O contrato secreto de investimento entre o Governo e a Montes del Plata

Na quinta-feira, dia 12 de maio de 2011, o Semanário BÚSQUEDA publicou um extrato do contrato de investimento subscrito entre o Poder Executivo e a empresa Montes del Plata (consórcio Stora Enso – Arauco), assinado no passado 18 de janeiro, onde se estabelecem os termos e condições que o país garante à empresa para que leve a cabo o investimento do megaprojeto de planta de celulose em Punta Pereira, na localidade de Conchillas do Departamento de Colonia (1).

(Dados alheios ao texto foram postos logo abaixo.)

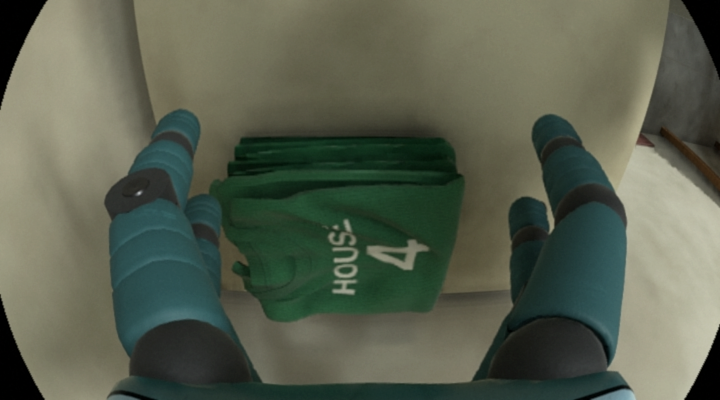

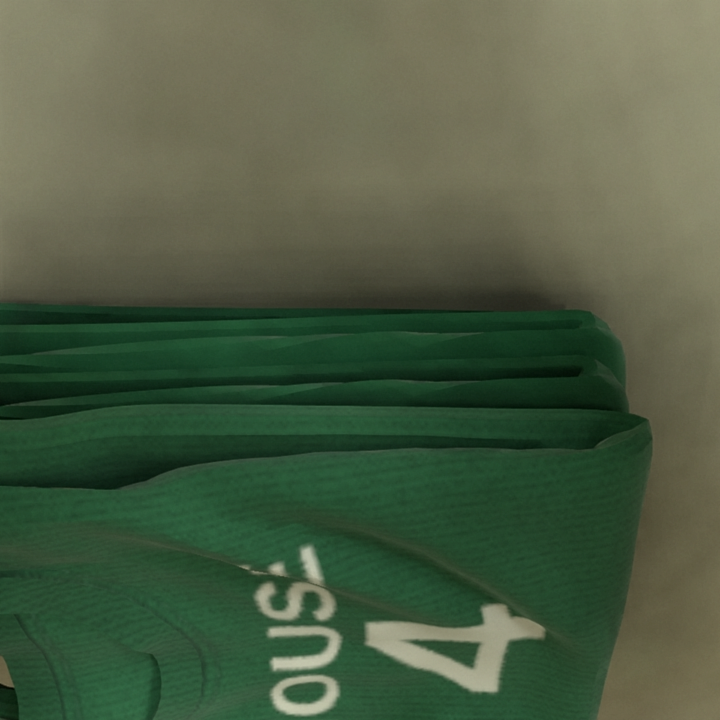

Cópia desse contrato tinha sido solicitada pelo Ministério Público –Promotor Público Enrique Viana- mas o pedido tinha sido indeferido, alegando que o contrato incluía uma cláusula de “confidencialidade” onde as duas partes se obrigavam a não divulgar informação relacionada com esse convênio. O Promotor Público considera que essas negociações secretas do Poder Executivo atentam contra o que é um assunto de interesse geral ou público de acordo com o estabelecido na Constituição da República; contra as previsões do quadro jurídico ambiental; contra a lei de livre acesso à informação pública pela cidadania e contra a transparência democrática (2).

Todas as vantagens

Através de um contrato leonino, a Montes de Plata se assegurou um conjunto de condições produtivas e econômicas para toda sua duração, que nenhum empresário nacional teria sonhado conseguir para seu negócio. Essa bênção inicial do Poder Executivo opera, também como um passe livre para as sucessivas instâncias que devem percorrer projetos desse volume. Alguns pontos principais são resumidos a seguir.

1. Benefícios tributários de todas as cores. O projeto –em sua localização industrial e porto- operará sob o regime de zona franca recarregada, e como se isso fosse pouco, é promovido com os benefícios que determina a lei de investimentos. As plantações e as tarefas associadas de manejo, colheita e transporte recebem todos os benefícios da lei florestal em vigor.

“Quanto à zona franca na que operará a Montes del Plata, o documento indica que a empresa poderá solicitar a ampliação da superfície do local, se no futuro o empreendimento celulósico aumentar sua capacidade de produção ou incorporar indústrias conexas. A extensão da zona franca será até uma área máxima do dobro da superfície já outorgada (361 hectares)”. Como se isso fosse pouco, “o Poder Executivo se comprometeu a autorizar essa empresa, como usuária da zona franca, a empregar uma percentagem maior de pessoal estrangeiro” que conforme a Lei das Zonas Francas é de até um máximo de 25% da folha de pagamento.

2. Rentabilidade blindada para sempre. “Se houver mudanças significativas no regime tributário ou em matéria de licenças e autorizações que afetarem negativamente as condições econômicas do projeto da Montes del Plata, o governo e a empresa revisarão os benefícios especiais que forem outorgados no quadro da lei de investimentos para compensar “os eventuais prejuízos”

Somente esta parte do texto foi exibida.